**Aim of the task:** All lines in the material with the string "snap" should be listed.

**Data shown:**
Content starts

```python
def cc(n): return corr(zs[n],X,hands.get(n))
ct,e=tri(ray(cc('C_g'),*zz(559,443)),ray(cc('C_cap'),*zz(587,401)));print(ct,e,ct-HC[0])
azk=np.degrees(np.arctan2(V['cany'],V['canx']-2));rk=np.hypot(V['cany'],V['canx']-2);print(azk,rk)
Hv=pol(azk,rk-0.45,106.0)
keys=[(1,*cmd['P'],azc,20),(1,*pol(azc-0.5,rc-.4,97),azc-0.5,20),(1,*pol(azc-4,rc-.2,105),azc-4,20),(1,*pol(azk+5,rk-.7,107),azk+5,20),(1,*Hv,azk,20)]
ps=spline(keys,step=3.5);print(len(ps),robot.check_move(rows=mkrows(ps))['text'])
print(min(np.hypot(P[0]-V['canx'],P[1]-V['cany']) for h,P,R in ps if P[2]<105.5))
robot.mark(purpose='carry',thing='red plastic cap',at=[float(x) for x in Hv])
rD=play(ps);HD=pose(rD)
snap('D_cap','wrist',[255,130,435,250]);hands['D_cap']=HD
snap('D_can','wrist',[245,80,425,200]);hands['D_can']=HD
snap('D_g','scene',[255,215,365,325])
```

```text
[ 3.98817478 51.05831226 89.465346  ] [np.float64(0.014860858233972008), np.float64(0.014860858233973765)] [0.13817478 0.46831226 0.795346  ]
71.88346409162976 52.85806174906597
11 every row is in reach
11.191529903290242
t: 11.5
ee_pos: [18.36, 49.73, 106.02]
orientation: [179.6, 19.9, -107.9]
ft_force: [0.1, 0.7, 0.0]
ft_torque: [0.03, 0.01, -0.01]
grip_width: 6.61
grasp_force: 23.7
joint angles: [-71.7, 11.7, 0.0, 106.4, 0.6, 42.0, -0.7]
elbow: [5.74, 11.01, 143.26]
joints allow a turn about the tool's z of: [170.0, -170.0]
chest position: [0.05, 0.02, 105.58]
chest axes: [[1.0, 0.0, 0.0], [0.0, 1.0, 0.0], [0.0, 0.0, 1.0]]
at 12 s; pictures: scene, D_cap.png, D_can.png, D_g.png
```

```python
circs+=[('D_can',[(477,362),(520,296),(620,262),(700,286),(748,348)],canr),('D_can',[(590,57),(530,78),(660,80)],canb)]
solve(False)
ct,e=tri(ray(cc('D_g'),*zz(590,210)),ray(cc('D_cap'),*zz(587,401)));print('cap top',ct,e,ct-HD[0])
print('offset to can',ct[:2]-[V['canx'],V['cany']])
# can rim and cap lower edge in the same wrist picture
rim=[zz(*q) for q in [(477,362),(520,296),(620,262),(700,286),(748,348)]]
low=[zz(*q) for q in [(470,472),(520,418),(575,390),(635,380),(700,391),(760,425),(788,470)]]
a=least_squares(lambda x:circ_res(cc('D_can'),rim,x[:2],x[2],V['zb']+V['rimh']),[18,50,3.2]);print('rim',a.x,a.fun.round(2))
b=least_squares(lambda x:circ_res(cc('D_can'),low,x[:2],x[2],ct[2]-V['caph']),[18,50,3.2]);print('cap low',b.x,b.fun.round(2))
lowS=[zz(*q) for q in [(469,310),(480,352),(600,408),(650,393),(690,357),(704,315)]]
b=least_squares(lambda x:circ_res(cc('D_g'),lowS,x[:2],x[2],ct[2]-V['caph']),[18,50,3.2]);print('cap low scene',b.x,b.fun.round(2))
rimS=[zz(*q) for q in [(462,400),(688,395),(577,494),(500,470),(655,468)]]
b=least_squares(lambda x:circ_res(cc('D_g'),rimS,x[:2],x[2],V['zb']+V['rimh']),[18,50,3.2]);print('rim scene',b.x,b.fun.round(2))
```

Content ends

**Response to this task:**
snap('D_cap','wrist',[255,130,435,250]);hands['D_cap']=HD
snap('D_can','wrist',[245,80,425,200]);hands['D_can']=HD
snap('D_g','scene',[255,215,365,325])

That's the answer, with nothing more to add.